Denial of community transmission hurting India's fight against Covid-19

India's limited healthcare resources are being spent trying to trace transmission chains of the virus. PHOTO: REUTERS

NEW DELHI - Ever since the first case of Covid-19 was detected in the country on Jan 30, India has steadfastly denied community transmission of coronavirus. The term refers to a person-to-person spread of an infection where the source is difficult to trace.

India's denial implies that it is capable of tracing the source of every coronavirus infection in the country.

It is a claim dismissed by many who argue that the virus has begun spreading among population groups that have little to do with travel or have had no contact with travellers.

This denial of community transmission has worrying implications, they add, because India's limited healthcare resources are being spent trying to trace transmission chains of the virus in areas with community transmission when they should instead be dedicated to isolating and treating those infected.

India currently has the fourth-highest number of Covid-19 cases, trailing the US, Brazil and Russia, with at least 440,215 cases and more than 14,011 deaths. On Sunday (June 21), it registered its biggest single-day spike of 15,372 cases.

But despite a rapidly growing caseload three months since the country's borders were sealed from incoming travellers, the Indian government maintains there is no community transmission.

"India is such a large country and the prevalence is so low in our country. We have found the prevalence is less than 1 per cent in these small districts," Dr Balram Bhargava, the director-general of the Indian Council of Medical Research (ICMR), told a press conference on June 11.

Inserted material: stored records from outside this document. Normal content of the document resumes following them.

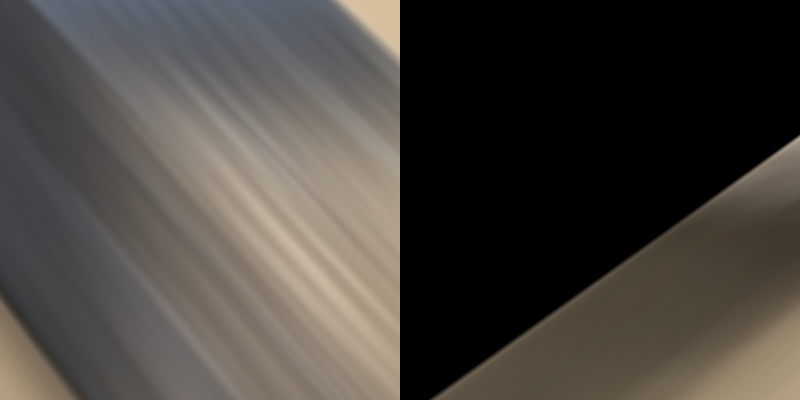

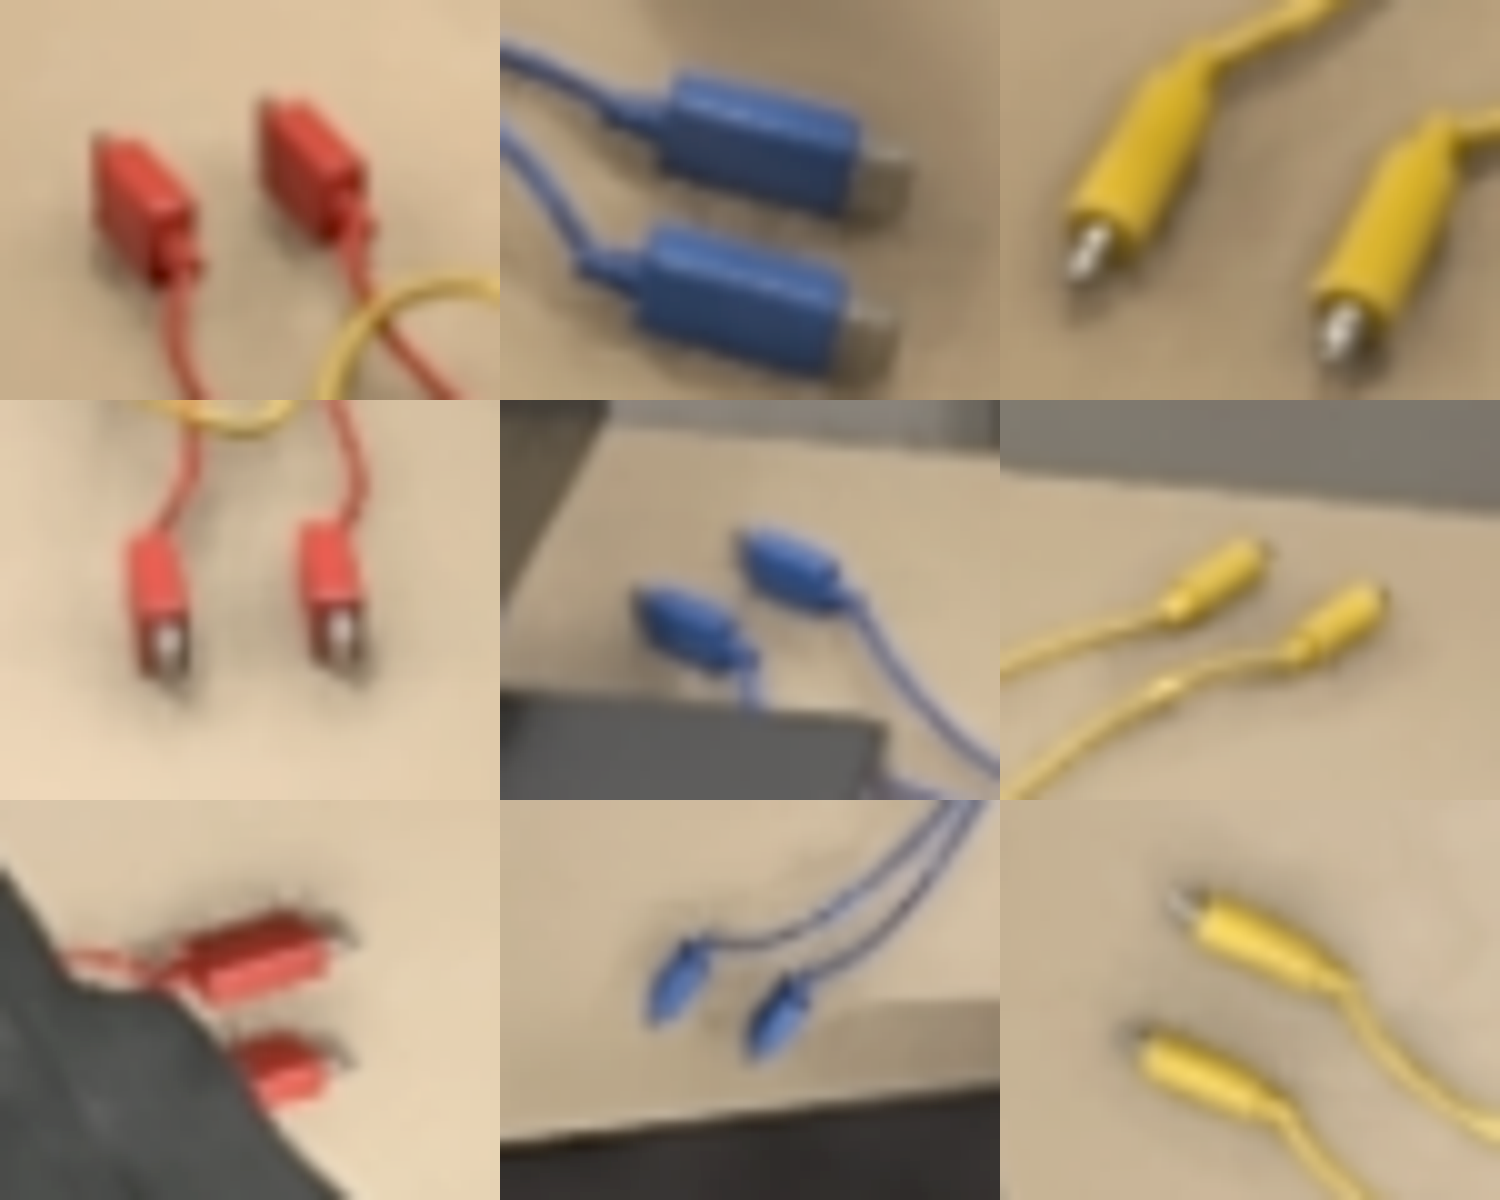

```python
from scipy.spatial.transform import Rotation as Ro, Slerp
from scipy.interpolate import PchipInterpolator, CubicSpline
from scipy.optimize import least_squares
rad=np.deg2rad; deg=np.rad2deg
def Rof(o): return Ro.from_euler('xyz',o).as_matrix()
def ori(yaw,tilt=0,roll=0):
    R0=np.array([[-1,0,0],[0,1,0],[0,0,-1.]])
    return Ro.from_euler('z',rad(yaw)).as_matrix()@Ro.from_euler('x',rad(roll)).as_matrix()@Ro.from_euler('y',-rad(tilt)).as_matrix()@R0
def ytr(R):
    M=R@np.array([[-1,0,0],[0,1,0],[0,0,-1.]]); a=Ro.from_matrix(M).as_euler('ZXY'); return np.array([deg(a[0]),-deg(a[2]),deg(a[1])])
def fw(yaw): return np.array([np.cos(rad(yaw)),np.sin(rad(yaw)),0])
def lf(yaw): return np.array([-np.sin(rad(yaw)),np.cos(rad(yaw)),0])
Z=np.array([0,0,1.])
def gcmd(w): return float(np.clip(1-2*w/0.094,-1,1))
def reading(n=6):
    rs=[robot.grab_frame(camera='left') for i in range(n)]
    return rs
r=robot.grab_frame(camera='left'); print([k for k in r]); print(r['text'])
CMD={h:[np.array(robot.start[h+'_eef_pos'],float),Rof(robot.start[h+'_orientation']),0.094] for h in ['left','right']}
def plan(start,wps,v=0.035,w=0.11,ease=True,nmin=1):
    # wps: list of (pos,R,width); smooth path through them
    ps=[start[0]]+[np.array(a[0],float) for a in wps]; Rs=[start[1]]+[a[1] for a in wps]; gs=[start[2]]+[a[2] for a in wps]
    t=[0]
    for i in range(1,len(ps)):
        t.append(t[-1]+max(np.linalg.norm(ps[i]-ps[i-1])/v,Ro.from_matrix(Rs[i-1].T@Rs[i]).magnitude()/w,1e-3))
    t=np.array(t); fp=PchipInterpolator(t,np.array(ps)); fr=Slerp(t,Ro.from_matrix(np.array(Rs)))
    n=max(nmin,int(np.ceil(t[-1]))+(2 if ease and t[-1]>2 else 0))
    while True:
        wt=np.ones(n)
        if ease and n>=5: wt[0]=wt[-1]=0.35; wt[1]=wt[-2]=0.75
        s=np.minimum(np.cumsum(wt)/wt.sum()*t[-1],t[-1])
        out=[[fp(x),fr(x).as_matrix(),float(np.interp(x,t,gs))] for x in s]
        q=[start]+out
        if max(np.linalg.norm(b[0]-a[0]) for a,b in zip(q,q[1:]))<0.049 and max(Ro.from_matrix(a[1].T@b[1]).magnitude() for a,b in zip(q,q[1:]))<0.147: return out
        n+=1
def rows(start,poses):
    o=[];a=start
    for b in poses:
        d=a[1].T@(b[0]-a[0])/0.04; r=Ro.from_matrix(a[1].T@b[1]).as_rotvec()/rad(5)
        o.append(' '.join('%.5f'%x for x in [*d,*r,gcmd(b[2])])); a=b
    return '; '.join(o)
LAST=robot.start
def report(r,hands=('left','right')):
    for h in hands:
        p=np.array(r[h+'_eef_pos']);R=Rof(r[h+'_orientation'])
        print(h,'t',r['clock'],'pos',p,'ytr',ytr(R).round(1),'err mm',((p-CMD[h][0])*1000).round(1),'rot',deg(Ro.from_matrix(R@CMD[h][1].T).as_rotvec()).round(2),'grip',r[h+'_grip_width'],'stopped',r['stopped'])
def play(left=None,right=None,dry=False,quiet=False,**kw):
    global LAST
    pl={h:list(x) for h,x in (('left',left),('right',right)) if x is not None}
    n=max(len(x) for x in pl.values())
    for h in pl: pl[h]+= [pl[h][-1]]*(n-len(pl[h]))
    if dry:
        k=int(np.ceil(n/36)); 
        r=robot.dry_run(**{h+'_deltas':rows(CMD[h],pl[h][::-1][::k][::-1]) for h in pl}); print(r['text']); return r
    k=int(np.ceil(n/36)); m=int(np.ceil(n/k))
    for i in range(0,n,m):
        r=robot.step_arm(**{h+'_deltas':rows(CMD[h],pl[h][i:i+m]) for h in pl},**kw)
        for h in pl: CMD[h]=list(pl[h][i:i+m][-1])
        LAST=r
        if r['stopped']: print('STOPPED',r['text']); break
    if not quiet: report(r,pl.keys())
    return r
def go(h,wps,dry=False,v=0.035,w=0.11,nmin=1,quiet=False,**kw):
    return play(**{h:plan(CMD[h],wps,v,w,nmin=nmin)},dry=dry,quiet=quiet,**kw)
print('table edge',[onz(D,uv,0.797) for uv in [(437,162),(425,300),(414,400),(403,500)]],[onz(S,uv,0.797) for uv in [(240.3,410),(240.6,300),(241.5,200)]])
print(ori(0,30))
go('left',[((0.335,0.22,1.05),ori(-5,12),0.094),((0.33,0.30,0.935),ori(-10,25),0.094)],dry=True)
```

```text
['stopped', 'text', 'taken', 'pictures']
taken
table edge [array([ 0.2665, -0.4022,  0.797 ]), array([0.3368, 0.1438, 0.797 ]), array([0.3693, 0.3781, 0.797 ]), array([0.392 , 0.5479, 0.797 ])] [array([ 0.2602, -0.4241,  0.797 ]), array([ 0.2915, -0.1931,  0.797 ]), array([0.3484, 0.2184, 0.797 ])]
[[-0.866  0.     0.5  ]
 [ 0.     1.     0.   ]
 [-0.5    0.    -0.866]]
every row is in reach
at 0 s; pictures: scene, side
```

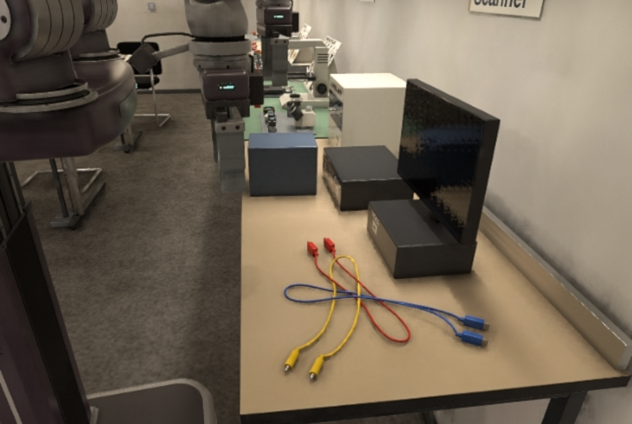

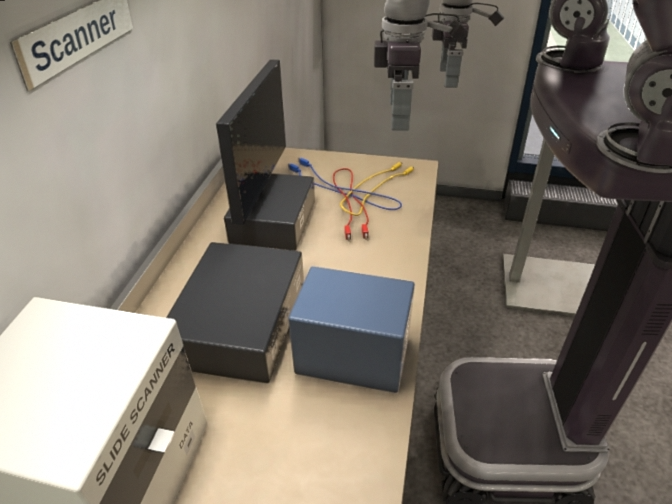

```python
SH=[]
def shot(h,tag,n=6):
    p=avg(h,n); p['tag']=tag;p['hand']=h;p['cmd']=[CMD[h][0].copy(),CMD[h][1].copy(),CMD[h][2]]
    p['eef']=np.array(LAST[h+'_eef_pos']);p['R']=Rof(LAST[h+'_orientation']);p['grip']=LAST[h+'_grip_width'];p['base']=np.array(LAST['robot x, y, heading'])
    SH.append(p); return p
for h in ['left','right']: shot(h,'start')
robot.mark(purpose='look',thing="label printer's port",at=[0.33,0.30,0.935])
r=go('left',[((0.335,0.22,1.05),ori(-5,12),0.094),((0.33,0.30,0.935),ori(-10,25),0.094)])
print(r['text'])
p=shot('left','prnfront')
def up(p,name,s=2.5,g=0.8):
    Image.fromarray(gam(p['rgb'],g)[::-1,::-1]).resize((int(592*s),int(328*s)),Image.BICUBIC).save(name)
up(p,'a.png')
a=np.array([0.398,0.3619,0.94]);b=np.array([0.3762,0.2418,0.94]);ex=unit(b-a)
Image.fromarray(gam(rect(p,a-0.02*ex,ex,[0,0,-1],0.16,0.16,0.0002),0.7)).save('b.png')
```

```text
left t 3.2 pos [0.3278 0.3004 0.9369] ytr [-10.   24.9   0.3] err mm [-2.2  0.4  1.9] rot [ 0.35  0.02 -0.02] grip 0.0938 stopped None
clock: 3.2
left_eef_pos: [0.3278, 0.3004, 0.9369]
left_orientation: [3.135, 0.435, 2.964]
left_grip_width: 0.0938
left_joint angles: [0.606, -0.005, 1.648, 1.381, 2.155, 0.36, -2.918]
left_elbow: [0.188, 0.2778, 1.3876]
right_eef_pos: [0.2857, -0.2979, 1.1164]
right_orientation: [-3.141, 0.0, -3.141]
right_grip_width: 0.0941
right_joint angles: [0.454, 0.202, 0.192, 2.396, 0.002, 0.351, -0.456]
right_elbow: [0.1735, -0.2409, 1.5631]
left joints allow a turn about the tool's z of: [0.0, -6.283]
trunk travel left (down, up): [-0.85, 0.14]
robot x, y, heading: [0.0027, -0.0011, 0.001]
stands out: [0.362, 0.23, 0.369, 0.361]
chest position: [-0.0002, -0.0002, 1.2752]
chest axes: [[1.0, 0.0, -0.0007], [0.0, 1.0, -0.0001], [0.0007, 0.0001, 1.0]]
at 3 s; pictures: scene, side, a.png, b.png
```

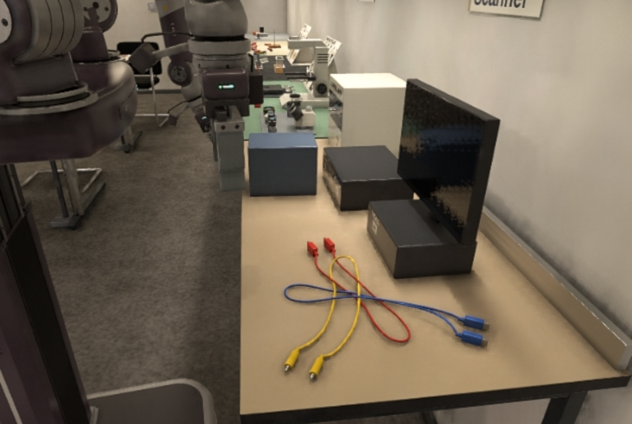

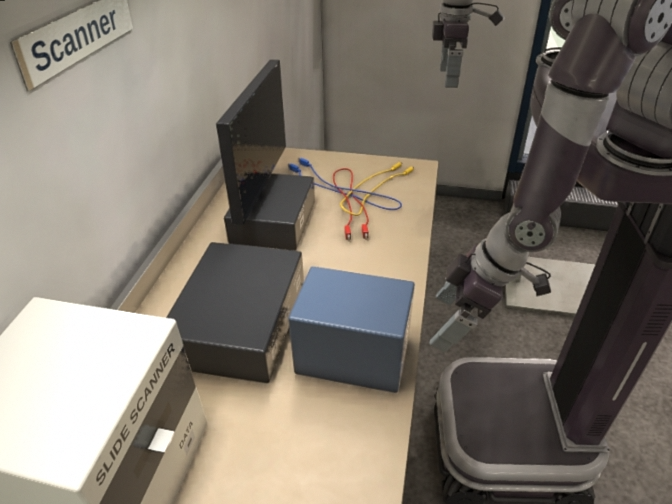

He was speaking to discuss findings of India's first sero-survey on the spread of Covid-19 that found a prevalence rate of 0.73 per cent in 83 districts surveyed. A sero-survey is conducted by testing blood serum drawn from a sample of people in a community to detect antibodies.

"In the urban areas, it may be slightly higher. In the containment areas it may be slightly higher. But... India is not in community transmission," he added.

The extent of Covid-19's spread varies greatly across India. While Kerala has managed relatively well in containing the pandemic with discernible transmission chains, Maharashtra, Delhi, Tamil Nadu and Gujarat have seen a worrying rise in the number of cases, with embedded chains of transmission that remain untraceable.

A study conducted in April by some researchers, including those from ICMR, had even found that 39.2 per cent of the Covid-19 cases analysed in the country did not report any history of contact with a known case or international travel.

Referring to Delhi, where cases have shot past 62,655, Ms K. Sujatha Rao, a former top bureaucrat at the Ministry of Health and Family Welfare, tweeted on Tuesday (June 23) to say not acknowledging community transmission in the city means scarce resources and energies are "being wasted doing half-hearted tracing".

"Once in community (transmission), strategy is to test aggressively, isolate the infected and focus on early treatment. I think GOI is stuck with some ego problem... What about lives?" she added, referring to the government of India.

Delhi's Minister of Health Satyendar Jain, who is recovering from Covid-19, had earlier this month said the source of the disease remains unknown in 50 per cent of the cases in the city but added that it was up to the federal government to declare whether the city had entered the community transmission phase.

Dr T. Jacob John, a well-known Indian virologist, told The Straits Times that denying community transmission had sent out the wrong message at a time when every other person should be considered potentially infected. "If you don't admit it, people will think there is no risk in walking around without a mask or getting together in groups," he said.

Less than 1 per cent of India's population has been tested for Covid-19, which means there is no available data to ascertain the extent of the disease's spread in the rest of the population. "What happens to the 99 per cent is not known. If it is unknown, simply deny it," Dr John said, referring to the government's refusal to acknowledge community transmission. "Denial is a response to what you cannot handle. If you do not know how to manage a problem, you deny the problem."

He added that tracing every chain of transmission in a country of 1.38 billion people is impossible and recommended a strategy that instead empowers doctors across the country with the knowledge to clinically diagnose Covid-19, based on specific criteria for the disease, followed up by confirmation tests when possible.

Public health experts say acknowledging community transmission will shift the focus from containment to mitigation, leading to policy changes such as a more liberal testing regime. Under the current strategy recommended by ICMR, testing is mostly limited to symptomatic people with international travel or exposure to known contacts. It adds that those without any contact but with influenza-like symptoms will be tested if they are from containment zones or hot spots.

Dr T. Sundararaman, the former executive director of the National Health Systems Resource Centre, said testing should have been allowed for symptomatic people without any contact history, which would have enabled a higher detection of cases and, thereby, pre-empting possible clusters.

"At some point, we defined ourselves to say that since there is no community transmission, we will not test anybody without contact and since we tested nobody without contact history, we did not find anybody positive without contacts," he told The Straits Times. "It was a circuitous logic and therefore it prevented a judicious early discovery of surveillance and clusters."